В настоящее время я написал несколько, с которыми я столкнулся, и я добавлю их позже, когда столкнусь с ними. Долгосрочное обновление.
L2 loss
Среднеквадратичная потеря
фронтЭто позволит вам отменить, когда вы ищете вывод.
-
зеленый
-
Розовый - четверичная функция, т.е.Следуйте нормальному распределению (распределение Гаусса)
-
Желтый — это градиент функции потерь, линейная функция, проходящая через начало координат. Во время градиентного спуска параметры обновляются в направлении отрицательного градиента. Таким образом, производная определяет, как градиентный спуск обновляет параметры. Когда прогнозируемое значение далеко от фактического значения, градиент относительно велик, и диапазон обновления параметра также велик.Когда градиент уменьшается, диапазон обновления параметра также становится все меньше и меньше.
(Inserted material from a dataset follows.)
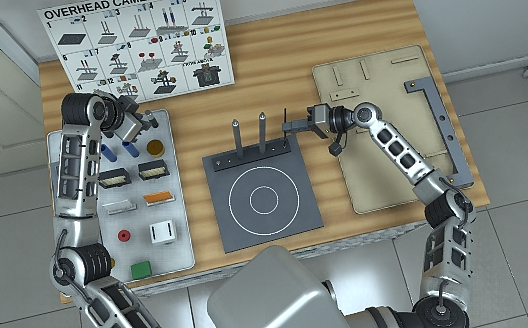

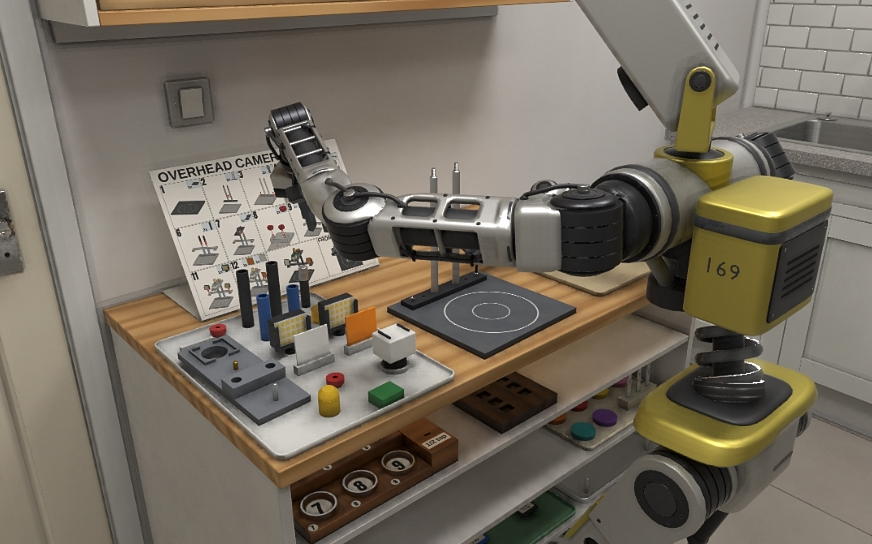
Это нехорошо, может быть, мы не хотим кардинально обновлять параметры, когда находимся далеко от дальней точки.
L1 loss
Функция потери абсолютного значения
- фиолетовый
- синий - его четвертичная функция
- Зеленый — это градиент, а интервал равен ±1. Обновления веса стабильны, но не могут быть получены в нуле и могут быть нестабильны в конце оптимизации.
Huber's Robust loss
Потеря Хаббла
Сочетает в себе преимущества первых двух.
Когда разница между прогнозируемым значением и фактическим значением относительно велика, используется ошибка абсолютного значения за вычетомдля соединения изображений. Квадрат ошибки используется, когда прогнозируемое значение близко к истинному значению.
Таким образом, веса могут обновляться равномерно, когда расстояние относительно большое, а градиент становится все меньше и меньше в конце оптимизации, и оптимизация становится более плавной.